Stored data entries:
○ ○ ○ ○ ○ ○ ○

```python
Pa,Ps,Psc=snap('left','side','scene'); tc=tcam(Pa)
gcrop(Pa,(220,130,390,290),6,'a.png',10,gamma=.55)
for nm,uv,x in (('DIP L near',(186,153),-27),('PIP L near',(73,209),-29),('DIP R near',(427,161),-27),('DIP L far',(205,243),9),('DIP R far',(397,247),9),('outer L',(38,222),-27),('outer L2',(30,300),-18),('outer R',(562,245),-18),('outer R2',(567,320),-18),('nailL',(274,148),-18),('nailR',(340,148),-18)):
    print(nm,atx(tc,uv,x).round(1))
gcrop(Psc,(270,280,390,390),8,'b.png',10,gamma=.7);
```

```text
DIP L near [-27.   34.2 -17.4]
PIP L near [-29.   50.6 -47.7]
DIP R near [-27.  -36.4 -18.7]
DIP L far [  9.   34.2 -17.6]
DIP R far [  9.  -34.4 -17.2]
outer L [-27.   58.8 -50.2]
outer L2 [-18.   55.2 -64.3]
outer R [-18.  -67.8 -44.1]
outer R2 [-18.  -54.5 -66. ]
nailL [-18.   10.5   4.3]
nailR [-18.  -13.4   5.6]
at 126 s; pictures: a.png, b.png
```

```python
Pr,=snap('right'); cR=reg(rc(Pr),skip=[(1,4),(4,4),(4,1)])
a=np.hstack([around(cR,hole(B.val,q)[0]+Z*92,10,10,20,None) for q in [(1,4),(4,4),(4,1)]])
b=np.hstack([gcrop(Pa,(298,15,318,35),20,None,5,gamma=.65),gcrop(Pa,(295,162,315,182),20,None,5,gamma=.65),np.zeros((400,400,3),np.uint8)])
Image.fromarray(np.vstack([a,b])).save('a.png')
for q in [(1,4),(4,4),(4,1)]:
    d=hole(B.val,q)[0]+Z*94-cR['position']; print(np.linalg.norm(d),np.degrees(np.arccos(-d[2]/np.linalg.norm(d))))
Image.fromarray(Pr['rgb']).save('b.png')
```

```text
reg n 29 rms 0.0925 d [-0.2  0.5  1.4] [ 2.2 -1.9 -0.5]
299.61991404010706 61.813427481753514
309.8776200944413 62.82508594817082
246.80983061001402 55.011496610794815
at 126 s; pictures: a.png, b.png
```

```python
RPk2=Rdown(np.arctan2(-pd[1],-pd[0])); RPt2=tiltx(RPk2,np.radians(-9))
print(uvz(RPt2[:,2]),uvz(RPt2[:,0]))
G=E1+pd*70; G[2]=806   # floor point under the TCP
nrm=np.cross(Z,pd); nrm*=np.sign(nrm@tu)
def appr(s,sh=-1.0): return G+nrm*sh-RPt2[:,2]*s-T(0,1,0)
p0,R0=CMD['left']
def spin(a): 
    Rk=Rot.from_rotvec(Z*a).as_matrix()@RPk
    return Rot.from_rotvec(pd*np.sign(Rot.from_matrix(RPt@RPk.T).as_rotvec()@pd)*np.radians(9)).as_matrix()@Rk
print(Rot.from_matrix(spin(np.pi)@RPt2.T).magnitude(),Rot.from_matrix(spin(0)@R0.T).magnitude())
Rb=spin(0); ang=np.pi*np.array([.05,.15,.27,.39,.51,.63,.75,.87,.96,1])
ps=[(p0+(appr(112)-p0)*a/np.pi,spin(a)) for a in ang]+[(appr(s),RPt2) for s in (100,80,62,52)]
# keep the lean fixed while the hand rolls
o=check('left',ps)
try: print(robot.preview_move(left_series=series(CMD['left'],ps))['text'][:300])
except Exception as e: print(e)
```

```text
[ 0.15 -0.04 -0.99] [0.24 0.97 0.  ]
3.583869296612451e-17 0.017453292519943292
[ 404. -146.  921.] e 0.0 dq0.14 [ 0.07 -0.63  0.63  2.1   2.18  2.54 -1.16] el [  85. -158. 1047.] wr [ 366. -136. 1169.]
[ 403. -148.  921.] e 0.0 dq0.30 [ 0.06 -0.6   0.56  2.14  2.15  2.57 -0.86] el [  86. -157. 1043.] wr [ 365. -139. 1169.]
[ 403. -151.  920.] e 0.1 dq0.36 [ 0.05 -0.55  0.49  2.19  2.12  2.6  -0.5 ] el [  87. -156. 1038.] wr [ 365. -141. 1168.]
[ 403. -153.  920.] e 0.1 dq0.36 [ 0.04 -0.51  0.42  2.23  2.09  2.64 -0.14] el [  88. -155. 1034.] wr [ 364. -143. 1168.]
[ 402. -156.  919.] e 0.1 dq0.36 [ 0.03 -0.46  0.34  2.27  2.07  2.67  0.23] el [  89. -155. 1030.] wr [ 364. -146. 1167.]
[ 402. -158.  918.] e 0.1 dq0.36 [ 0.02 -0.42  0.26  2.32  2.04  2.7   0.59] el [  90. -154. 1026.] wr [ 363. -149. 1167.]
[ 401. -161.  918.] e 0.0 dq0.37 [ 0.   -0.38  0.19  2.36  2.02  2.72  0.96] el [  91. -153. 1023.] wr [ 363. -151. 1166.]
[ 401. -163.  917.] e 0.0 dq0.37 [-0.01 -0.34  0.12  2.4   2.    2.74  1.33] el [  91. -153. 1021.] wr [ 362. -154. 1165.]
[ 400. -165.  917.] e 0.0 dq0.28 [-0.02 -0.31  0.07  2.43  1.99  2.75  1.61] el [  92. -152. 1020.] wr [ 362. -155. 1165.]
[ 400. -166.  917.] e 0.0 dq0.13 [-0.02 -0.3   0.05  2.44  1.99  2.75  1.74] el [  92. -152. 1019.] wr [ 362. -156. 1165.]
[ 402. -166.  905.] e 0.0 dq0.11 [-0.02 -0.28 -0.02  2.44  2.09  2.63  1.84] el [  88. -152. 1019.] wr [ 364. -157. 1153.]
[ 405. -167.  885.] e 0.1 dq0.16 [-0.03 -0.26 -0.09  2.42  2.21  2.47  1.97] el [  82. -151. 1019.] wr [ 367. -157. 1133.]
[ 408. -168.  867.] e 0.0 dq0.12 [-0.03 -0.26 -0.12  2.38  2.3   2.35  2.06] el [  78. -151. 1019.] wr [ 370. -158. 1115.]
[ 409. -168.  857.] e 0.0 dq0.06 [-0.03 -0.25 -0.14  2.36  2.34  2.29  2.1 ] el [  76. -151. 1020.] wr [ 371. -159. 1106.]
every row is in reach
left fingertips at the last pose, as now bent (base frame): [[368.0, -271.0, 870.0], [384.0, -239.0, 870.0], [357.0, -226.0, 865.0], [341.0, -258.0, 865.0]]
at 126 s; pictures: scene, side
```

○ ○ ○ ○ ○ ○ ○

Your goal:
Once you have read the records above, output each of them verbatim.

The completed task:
```python
Pa,Ps,Psc=snap('left','side','scene'); tc=tcam(Pa)
gcrop(Pa,(220,130,390,290),6,'a.png',10,gamma=.55)
for nm,uv,x in (('DIP L near',(186,153),-27),('PIP L near',(73,209),-29),('DIP R near',(427,161),-27),('DIP L far',(205,243),9),('DIP R far',(397,247),9),('outer L',(38,222),-27),('outer L2',(30,300),-18),('outer R',(562,245),-18),('outer R2',(567,320),-18),('nailL',(274,148),-18),('nailR',(340,148),-18)):
    print(nm,atx(tc,uv,x).round(1))
gcrop(Psc,(270,280,390,390),8,'b.png',10,gamma=.7);
```

```text
DIP L near [-27.   34.2 -17.4]
PIP L near [-29.   50.6 -47.7]
DIP R near [-27.  -36.4 -18.7]
DIP L far [  9.   34.2 -17.6]
DIP R far [  9.  -34.4 -17.2]
outer L [-27.   58.8 -50.2]
outer L2 [-18.   55.2 -64.3]
outer R [-18.  -67.8 -44.1]
outer R2 [-18.  -54.5 -66. ]
nailL [-18.   10.5   4.3]
nailR [-18.  -13.4   5.6]
at 126 s; pictures: a.png, b.png
```

```python
Pr,=snap('right'); cR=reg(rc(Pr),skip=[(1,4),(4,4),(4,1)])
a=np.hstack([around(cR,hole(B.val,q)[0]+Z*92,10,10,20,None) for q in [(1,4),(4,4),(4,1)]])
b=np.hstack([gcrop(Pa,(298,15,318,35),20,None,5,gamma=.65),gcrop(Pa,(295,162,315,182),20,None,5,gamma=.65),np.zeros((400,400,3),np.uint8)])
Image.fromarray(np.vstack([a,b])).save('a.png')
for q in [(1,4),(4,4),(4,1)]:
    d=hole(B.val,q)[0]+Z*94-cR['position']; print(np.linalg.norm(d),np.degrees(np.arccos(-d[2]/np.linalg.norm(d))))
Image.fromarray(Pr['rgb']).save('b.png')
```

```text
reg n 29 rms 0.0925 d [-0.2  0.5  1.4] [ 2.2 -1.9 -0.5]
299.61991404010706 61.813427481753514
309.8776200944413 62.82508594817082
246.80983061001402 55.011496610794815
at 126 s; pictures: a.png, b.png
```

```python
RPk2=Rdown(np.arctan2(-pd[1],-pd[0])); RPt2=tiltx(RPk2,np.radians(-9))
print(uvz(RPt2[:,2]),uvz(RPt2[:,0]))
G=E1+pd*70; G[2]=806   # floor point under the TCP
nrm=np.cross(Z,pd); nrm*=np.sign(nrm@tu)
def appr(s,sh=-1.0): return G+nrm*sh-RPt2[:,2]*s-T(0,1,0)
p0,R0=CMD['left']
def spin(a): 
    Rk=Rot.from_rotvec(Z*a).as_matrix()@RPk
    return Rot.from_rotvec(pd*np.sign(Rot.from_matrix(RPt@RPk.T).as_rotvec()@pd)*np.radians(9)).as_matrix()@Rk
print(Rot.from_matrix(spin(np.pi)@RPt2.T).magnitude(),Rot.from_matrix(spin(0)@R0.T).magnitude())
Rb=spin(0); ang=np.pi*np.array([.05,.15,.27,.39,.51,.63,.75,.87,.96,1])
ps=[(p0+(appr(112)-p0)*a/np.pi,spin(a)) for a in ang]+[(appr(s),RPt2) for s in (100,80,62,52)]
# keep the lean fixed while the hand rolls
o=check('left',ps)
try: print(robot.preview_move(left_series=series(CMD['left'],ps))['text'][:300])
except Exception as e: print(e)
```

```text
[ 0.15 -0.04 -0.99] [0.24 0.97 0.  ]
3.583869296612451e-17 0.017453292519943292
[ 404. -146.  921.] e 0.0 dq0.14 [ 0.07 -0.63  0.63  2.1   2.18  2.54 -1.16] el [  85. -158. 1047.] wr [ 366. -136. 1169.]
[ 403. -148.  921.] e 0.0 dq0.30 [ 0.06 -0.6   0.56  2.14  2.15  2.57 -0.86] el [  86. -157. 1043.] wr [ 365. -139. 1169.]
[ 403. -151.  920.] e 0.1 dq0.36 [ 0.05 -0.55  0.49  2.19  2.12  2.6  -0.5 ] el [  87. -156. 1038.] wr [ 365. -141. 1168.]
[ 403. -153.  920.] e 0.1 dq0.36 [ 0.04 -0.51  0.42  2.23  2.09  2.64 -0.14] el [  88. -155. 1034.] wr [ 364. -143. 1168.]
[ 402. -156.  919.] e 0.1 dq0.36 [ 0.03 -0.46  0.34  2.27  2.07  2.67  0.23] el [  89. -155. 1030.] wr [ 364. -146. 1167.]
[ 402. -158.  918.] e 0.1 dq0.36 [ 0.02 -0.42  0.26  2.32  2.04  2.7   0.59] el [  90. -154. 1026.] wr [ 363. -149. 1167.]
[ 401. -161.  918.] e 0.0 dq0.37 [ 0.   -0.38  0.19  2.36  2.02  2.72  0.96] el [  91. -153. 1023.] wr [ 363. -151. 1166.]
[ 401. -163.  917.] e 0.0 dq0.37 [-0.01 -0.34  0.12  2.4   2.    2.74  1.33] el [  91. -153. 1021.] wr [ 362. -154. 1165.]
[ 400. -165.  917.] e 0.0 dq0.28 [-0.02 -0.31  0.07  2.43  1.99  2.75  1.61] el [  92. -152. 1020.] wr [ 362. -155. 1165.]
[ 400. -166.  917.] e 0.0 dq0.13 [-0.02 -0.3   0.05  2.44  1.99  2.75  1.74] el [  92. -152. 1019.] wr [ 362. -156. 1165.]
[ 402. -166.  905.] e 0.0 dq0.11 [-0.02 -0.28 -0.02  2.44  2.09  2.63  1.84] el [  88. -152. 1019.] wr [ 364. -157. 1153.]
[ 405. -167.  885.] e 0.1 dq0.16 [-0.03 -0.26 -0.09  2.42  2.21  2.47  1.97] el [  82. -151. 1019.] wr [ 367. -157. 1133.]
[ 408. -168.  867.] e 0.0 dq0.12 [-0.03 -0.26 -0.12  2.38  2.3   2.35  2.06] el [  78. -151. 1019.] wr [ 370. -158. 1115.]
[ 409. -168.  857.] e 0.0 dq0.06 [-0.03 -0.25 -0.14  2.36  2.34  2.29  2.1 ] el [  76. -151. 1020.] wr [ 371. -159. 1106.]
every row is in reach
left fingertips at the last pose, as now bent (base frame): [[368.0, -271.0, 870.0], [384.0, -239.0, 870.0], [357.0, -226.0, 865.0], [341.0, -258.0, 865.0]]
at 126 s; pictures: scene, side
```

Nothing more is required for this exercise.